Chronique

Melissa Aldana

Echoes Of The Inner Prophet

Melissa Aldana (ts), Lage Lund (g), Fabian Almazan (p), Pablo Menares (b), Kush Abadey (dm).

Label / Distribution : Blue Note

Les molécules de laiton du saxophone ténor de Melissa Aldana prennent vie sous l’effet d’un souffle issu de son organisme, dont la moindre cellule semble imprégnée de l’univers de ses prédécesseurs - en particulier Wayne Shorter, ce prophète intérieur dont elle ressent et restitue les échos avec une profondeur insondable. « Quand je pense à Wayne, je pense aux couleurs », déclare-t-elle au sujet du titre « Echoes Of The Inner Prophet », précisant que « c’est comme être au milieu de l’océan dans l’obscurité de la nuit – et puis vous voyez une baleine apparaître et vous entendez cette note grave ». Son jeu est éminemment vital. Et vertical, évidemment, puisque les structures harmoniques de ses compositions ont une exigence artistique au-delà des canons établis du jazz, nanties qu’elles sont d’une architecture poétique touchant à l’universel - issue d’un intense travail de recherche sur les textures sonores avec le guitariste/producteur avec qui elle travaille depuis une dizaine d’années, Lage Lund.

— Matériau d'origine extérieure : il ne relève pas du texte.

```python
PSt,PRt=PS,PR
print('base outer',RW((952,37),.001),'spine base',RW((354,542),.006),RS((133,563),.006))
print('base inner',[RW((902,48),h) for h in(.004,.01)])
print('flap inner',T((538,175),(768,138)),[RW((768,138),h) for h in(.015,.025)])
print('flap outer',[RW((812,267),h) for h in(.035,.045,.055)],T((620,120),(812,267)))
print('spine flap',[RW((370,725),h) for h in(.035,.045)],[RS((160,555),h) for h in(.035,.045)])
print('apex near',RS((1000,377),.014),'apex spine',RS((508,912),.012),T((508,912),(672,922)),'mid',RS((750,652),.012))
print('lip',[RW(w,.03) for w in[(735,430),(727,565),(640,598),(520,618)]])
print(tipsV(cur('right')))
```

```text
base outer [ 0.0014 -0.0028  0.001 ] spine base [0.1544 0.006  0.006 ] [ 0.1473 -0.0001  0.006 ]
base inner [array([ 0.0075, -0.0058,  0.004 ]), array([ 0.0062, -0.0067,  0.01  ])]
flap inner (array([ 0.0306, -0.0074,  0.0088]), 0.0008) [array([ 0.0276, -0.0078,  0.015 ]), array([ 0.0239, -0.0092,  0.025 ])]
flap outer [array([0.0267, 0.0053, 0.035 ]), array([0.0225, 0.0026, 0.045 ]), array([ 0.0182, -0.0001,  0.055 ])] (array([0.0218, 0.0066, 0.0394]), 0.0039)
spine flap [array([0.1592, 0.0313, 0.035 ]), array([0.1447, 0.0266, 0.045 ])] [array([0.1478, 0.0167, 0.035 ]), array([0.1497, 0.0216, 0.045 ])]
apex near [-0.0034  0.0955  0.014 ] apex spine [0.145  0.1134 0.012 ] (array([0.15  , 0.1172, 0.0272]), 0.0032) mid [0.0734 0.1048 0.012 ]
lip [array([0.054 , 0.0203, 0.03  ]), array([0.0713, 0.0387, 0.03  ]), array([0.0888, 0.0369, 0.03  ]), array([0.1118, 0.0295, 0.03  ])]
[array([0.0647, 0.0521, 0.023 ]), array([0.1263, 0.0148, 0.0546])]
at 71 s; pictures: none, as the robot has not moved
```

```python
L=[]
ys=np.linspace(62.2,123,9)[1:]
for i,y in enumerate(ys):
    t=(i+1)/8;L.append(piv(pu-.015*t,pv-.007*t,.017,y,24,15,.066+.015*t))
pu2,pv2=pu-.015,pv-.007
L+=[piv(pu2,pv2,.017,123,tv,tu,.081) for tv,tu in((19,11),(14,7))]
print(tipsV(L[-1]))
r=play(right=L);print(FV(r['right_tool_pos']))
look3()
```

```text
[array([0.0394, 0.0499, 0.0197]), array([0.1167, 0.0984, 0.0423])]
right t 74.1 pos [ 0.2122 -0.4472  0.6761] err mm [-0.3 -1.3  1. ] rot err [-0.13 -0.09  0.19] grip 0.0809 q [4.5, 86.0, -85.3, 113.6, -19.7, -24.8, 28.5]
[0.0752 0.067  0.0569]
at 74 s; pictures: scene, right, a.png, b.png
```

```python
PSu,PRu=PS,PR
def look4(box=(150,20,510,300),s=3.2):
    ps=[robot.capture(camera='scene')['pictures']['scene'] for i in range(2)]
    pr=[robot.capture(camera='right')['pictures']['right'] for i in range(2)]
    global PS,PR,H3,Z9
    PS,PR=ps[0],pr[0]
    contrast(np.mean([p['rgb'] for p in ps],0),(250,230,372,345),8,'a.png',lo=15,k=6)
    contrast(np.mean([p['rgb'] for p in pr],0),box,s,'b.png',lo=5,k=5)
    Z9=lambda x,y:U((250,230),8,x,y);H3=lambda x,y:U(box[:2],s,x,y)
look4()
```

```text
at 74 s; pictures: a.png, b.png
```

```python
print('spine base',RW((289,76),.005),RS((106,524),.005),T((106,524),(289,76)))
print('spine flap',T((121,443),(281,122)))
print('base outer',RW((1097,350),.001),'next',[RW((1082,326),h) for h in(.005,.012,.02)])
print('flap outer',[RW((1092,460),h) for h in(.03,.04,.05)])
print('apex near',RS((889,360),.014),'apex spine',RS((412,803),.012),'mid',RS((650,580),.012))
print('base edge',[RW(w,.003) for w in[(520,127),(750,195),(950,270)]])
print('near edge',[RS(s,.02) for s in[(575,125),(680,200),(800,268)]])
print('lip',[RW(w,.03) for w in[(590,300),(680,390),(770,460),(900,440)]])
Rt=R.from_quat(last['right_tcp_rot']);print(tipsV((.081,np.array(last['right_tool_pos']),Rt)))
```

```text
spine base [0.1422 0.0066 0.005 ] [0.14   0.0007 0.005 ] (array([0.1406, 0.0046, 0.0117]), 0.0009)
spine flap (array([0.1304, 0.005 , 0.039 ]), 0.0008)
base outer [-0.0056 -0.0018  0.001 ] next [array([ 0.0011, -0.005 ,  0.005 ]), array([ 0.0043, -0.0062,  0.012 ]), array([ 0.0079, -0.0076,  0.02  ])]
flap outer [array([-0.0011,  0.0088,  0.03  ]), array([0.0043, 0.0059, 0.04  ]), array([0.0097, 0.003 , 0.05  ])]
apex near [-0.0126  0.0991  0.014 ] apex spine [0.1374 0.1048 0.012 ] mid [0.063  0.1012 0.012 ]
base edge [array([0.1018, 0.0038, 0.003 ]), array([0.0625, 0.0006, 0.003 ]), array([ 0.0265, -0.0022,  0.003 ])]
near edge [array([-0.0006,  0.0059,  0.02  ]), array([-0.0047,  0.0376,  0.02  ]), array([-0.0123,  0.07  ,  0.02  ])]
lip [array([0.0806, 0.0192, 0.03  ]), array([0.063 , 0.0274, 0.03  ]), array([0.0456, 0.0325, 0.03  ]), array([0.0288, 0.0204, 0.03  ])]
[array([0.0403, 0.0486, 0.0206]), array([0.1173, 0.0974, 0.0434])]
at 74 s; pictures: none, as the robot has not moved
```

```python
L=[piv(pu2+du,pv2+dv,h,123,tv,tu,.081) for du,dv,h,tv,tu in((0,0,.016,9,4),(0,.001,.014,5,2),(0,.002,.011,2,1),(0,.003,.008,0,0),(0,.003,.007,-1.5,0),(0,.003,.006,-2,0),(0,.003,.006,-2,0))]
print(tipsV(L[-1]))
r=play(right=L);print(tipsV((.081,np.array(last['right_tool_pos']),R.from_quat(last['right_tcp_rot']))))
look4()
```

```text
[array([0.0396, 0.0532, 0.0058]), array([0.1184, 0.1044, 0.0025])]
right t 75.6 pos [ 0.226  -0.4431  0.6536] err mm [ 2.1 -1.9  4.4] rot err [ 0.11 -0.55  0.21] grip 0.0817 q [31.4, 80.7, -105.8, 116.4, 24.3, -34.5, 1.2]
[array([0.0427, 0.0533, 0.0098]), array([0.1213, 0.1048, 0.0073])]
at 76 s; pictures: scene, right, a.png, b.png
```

Certes, elle a de qui tenir : petite-fille et fille de saxophonistes chiliens, elle jouait par cœur à l’âge de dix ans le solo de Charlie Parker sur « Just Friends ». Elle fut la première femme instrumentiste à remporter le prix Thelonious Monk en 2013, bénéficiant notamment des encouragements de Danilo Perez lorsqu’elle s’inscrivit à la Berklee de Boston alors qu’elle « faisait le métier » depuis quelques années à New-York. Cependant ses propositions ont ici simultanément les atouts et les faiblesses des vibrations de la vie elle-même. Cette écologie musicale profonde génère des émotions contrastées constantes, comme autant de sorts bienveillants, dont l’auditeur·rice ne peut sortir indemne. Peut-être parce que, parmi ses inspirations non musicales, elle se plaît à avancer les figures de Frida Kahlo et de Toni Morrison, ou bien parce qu’elle est férue de mythologie - ses compositions sont autant de labyrinthes mélodiques, harmoniques et rythmiques dans lesquelles ses compagnons de jeu se plaisent à semer le trouble à ses côtés. Ce disque a quelque chose d’une quête cosmique.